Page:Revue des Deux Mondes - 1895 - tome 131.djvu/127

La bibliothèque libre.
Le texte de cette page a été corrigé et est conforme au fac-similé.

Cette idée d’éducation, ces conseils implicites de patience, pardessus tout l’appel à l’altruisme national, fût-il fondé sur la communauté de race, sont insupportables à certains caractères, épris de succès immédiat, local et bruyant. Le reproche d’idéalisme leur est familier ; celui de modérantisme suit de près. Au fond, c’est le tempérament démocrate, instinctivement hostile aux esprits supérieurs, et dont le grand luxe intellectuel est l’intransigeance. Ce luxe éblouit quelquefois, surtout quand il est affiché par un doctrinaire. Le doctrinaire s’est rencontré en Croatie, figure de second plan à laquelle on ne saurait contester, d’ailleurs, ni l’actualité, ni le relief. C’est Antoine Starcevic, qui s’est haussé au rang de rival politique de Strossmaier et presque à celui de chef de l’opposition.

Antoine Starcevic est docteur en philosophie, et même philosophe à sa manière. Il habite, à Agram, un quatrième étage, presque une mansarde, vit retiré, parle rarement, et suit, depuis trente ans, son idée fixe, en des écrits d’une véhémence rugueuse. Ses allures l’ont fait comparera Diogène ; son esprit de conspirateur prudent à Mazzini. Du moins, personne ne lui reproche de n’avoir pas mis d’accord ses principes et sa conduite. Il n’a jamais cherché ni fonction ni faveur. Il a créé un dogme et s’y tient. Personnellement peu porté à l’action, il la suscite. Idéaliste dans son genre, — son programme en fait foi, — il méprise pourtant avec ostentation l’illyrisme de Gaj et le jugo-slavisme de Strossmaier, le jugo-slavisme surtout, car il est l’adversaire acharné des Serbes.

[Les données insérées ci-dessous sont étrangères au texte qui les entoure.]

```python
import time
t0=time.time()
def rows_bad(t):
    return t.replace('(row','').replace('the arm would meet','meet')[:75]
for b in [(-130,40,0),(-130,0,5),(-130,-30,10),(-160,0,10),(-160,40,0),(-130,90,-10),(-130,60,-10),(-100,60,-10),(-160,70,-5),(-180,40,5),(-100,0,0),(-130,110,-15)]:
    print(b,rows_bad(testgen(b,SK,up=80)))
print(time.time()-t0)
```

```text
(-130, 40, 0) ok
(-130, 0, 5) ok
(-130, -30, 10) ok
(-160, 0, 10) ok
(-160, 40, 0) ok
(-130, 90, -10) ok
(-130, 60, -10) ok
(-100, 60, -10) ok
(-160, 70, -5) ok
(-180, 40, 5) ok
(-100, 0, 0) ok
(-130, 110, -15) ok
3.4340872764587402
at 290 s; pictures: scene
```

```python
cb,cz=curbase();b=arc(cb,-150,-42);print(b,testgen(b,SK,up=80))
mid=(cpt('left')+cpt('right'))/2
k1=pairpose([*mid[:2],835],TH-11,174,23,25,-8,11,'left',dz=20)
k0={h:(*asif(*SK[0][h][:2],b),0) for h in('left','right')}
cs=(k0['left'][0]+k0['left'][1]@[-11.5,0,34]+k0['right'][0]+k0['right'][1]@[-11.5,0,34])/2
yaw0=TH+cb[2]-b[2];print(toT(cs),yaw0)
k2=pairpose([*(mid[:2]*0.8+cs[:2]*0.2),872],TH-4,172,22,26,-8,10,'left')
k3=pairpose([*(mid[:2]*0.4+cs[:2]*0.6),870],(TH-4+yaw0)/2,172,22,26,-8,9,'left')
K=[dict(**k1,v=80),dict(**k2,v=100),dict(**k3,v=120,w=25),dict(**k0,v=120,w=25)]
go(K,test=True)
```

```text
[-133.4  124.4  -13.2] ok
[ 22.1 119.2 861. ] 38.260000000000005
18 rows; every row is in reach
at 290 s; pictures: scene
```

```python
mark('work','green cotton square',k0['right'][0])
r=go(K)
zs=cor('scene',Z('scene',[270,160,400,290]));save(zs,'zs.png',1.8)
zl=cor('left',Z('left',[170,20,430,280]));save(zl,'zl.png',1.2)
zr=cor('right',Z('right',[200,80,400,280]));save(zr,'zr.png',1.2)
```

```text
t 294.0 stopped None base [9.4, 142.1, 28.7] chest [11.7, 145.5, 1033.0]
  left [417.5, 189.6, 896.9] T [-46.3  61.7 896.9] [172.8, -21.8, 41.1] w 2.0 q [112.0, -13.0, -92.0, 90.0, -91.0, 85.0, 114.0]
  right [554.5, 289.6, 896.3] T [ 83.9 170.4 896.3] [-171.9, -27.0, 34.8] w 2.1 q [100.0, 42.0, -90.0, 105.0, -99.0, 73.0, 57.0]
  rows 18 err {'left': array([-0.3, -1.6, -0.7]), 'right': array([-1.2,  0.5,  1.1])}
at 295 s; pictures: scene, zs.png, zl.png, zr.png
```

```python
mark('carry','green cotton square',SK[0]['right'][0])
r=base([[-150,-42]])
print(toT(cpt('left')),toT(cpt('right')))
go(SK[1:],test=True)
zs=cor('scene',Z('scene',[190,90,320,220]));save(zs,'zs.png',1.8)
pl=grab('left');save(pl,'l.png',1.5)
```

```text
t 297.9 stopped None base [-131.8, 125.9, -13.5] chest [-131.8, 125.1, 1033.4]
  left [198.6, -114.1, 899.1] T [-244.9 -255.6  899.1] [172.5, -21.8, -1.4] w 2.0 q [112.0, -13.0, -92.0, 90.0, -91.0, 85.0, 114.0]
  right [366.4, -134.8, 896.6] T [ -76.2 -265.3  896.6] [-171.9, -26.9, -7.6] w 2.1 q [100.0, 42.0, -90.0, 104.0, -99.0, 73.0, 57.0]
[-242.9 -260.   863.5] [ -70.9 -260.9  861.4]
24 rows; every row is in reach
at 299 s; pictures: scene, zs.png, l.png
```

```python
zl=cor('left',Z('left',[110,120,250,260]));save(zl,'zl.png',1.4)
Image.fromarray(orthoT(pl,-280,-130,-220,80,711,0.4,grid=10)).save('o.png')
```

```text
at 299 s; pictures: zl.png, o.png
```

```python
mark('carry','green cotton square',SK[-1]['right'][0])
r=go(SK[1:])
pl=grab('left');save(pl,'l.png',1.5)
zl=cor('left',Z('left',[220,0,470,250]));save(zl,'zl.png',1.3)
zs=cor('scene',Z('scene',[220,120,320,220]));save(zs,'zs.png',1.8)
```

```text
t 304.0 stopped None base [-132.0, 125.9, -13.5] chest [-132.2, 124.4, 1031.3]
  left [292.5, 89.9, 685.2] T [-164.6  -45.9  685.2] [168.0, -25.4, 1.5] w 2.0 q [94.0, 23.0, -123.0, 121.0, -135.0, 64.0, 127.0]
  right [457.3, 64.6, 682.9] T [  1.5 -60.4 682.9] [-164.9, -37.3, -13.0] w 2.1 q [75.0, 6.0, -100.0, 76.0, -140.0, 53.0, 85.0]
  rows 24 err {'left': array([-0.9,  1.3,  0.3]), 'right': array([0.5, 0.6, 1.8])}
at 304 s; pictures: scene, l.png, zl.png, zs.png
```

Au point de vue extérieur, il a placé successivement ses sympathies sur tous les adversaires de l’Autriche. Son journal Hrvatska (Croatie), qui fit jadis la cour à Napoléon III, est à présent russophile.

Il est l’âme du « parti du Droit » qui ne comptait que cinq députés à la Diète de 1861, ne fut représenté par personne de 1868 à 1875, et absorbe aujourd’hui presque toutes les forces actives de l’opposition. Ce parti, appelé plus communément radical ou starcevicien, réclame pour la Croatie un traitement identique à celui que la Hongrie a obtenu pour elle-même, sur la base de l’autonomie intégrale, à l’union personnelle près, étant bien entendu, par ailleurs, que le « royaume croate » s’étendra à tous les pays jugo-slaves de la monarchie, soit : la Dalmatie, l’Istrie, une partie de la Carniole, la Bosnie et l’Herzégovine. Ainsi élargie, la Croatie devient, en effet, une puissance, d’au moins six millions d’habitans, comprenant — sauf Trieste — tout le littoral austro-hongrois, et dont il m ; reste plus qu’à fixer la capitale : Agram ou Serajevo.